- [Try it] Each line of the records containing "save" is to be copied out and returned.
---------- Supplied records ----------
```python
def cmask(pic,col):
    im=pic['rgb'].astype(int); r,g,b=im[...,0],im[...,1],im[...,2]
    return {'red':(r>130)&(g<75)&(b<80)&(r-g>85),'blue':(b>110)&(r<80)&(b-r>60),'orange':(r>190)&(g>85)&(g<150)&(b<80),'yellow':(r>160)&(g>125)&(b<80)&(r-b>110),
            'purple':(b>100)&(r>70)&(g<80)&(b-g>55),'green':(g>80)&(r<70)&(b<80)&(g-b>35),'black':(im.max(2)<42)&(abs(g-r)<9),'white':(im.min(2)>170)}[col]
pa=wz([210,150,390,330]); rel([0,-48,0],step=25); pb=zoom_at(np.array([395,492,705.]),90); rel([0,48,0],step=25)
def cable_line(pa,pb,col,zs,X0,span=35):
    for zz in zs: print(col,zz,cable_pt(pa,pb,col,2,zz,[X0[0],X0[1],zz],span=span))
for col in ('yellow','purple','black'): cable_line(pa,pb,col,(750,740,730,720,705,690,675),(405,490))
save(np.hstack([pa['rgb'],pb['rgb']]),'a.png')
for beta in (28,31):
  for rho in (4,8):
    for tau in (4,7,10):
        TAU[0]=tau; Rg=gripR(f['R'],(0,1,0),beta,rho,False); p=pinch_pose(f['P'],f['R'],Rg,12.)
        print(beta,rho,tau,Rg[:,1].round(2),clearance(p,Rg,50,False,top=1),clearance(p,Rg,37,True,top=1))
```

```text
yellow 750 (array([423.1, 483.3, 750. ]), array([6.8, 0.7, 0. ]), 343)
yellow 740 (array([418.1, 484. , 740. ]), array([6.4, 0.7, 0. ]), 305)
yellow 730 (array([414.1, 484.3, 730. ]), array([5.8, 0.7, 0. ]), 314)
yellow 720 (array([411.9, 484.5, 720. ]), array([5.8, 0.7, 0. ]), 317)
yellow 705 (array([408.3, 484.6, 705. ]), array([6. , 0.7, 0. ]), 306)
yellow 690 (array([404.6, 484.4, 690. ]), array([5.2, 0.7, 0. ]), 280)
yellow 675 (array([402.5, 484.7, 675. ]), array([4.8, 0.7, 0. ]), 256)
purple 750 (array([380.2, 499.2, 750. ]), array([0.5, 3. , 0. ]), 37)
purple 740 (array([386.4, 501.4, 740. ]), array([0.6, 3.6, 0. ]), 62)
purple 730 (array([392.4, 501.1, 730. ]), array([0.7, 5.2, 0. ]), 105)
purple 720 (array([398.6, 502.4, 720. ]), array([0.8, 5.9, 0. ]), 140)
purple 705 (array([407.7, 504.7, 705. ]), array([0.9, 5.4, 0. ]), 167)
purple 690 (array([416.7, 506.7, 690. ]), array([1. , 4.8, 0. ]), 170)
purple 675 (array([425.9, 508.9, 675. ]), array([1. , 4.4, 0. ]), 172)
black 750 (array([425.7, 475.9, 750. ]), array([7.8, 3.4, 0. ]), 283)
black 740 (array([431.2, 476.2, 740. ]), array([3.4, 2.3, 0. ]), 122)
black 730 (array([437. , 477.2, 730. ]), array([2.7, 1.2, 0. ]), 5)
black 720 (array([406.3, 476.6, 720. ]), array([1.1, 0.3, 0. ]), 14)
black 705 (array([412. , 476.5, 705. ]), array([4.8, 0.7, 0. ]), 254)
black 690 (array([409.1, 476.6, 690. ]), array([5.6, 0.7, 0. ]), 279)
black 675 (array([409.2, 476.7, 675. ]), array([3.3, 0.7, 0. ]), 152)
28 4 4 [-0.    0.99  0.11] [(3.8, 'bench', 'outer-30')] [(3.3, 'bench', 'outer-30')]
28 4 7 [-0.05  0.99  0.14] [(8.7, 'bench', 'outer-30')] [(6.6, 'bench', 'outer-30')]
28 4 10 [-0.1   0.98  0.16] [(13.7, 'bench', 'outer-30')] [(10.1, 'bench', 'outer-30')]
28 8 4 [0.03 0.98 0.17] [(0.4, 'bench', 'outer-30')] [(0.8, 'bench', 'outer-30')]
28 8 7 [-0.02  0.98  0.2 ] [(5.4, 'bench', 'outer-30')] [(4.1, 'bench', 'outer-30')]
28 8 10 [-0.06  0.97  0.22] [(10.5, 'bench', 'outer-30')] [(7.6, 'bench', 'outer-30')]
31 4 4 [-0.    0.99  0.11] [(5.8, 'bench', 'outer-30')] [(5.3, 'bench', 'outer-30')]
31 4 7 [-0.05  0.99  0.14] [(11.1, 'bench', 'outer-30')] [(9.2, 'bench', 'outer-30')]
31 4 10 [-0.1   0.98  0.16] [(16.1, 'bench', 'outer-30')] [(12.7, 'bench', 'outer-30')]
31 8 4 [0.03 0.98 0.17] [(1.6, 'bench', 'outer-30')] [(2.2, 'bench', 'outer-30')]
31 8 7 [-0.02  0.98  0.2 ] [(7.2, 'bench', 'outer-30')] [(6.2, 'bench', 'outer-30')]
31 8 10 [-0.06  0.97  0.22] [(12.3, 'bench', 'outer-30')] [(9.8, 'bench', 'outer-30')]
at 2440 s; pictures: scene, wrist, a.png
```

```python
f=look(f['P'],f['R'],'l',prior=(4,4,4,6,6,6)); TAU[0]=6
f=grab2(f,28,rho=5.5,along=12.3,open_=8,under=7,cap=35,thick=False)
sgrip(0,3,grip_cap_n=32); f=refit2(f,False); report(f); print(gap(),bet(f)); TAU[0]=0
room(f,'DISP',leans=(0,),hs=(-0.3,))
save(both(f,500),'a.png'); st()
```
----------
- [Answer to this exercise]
save(np.hstack([pa['rgb'],pb['rgb']]),'a.png')
save(both(f,500),'a.png'); st()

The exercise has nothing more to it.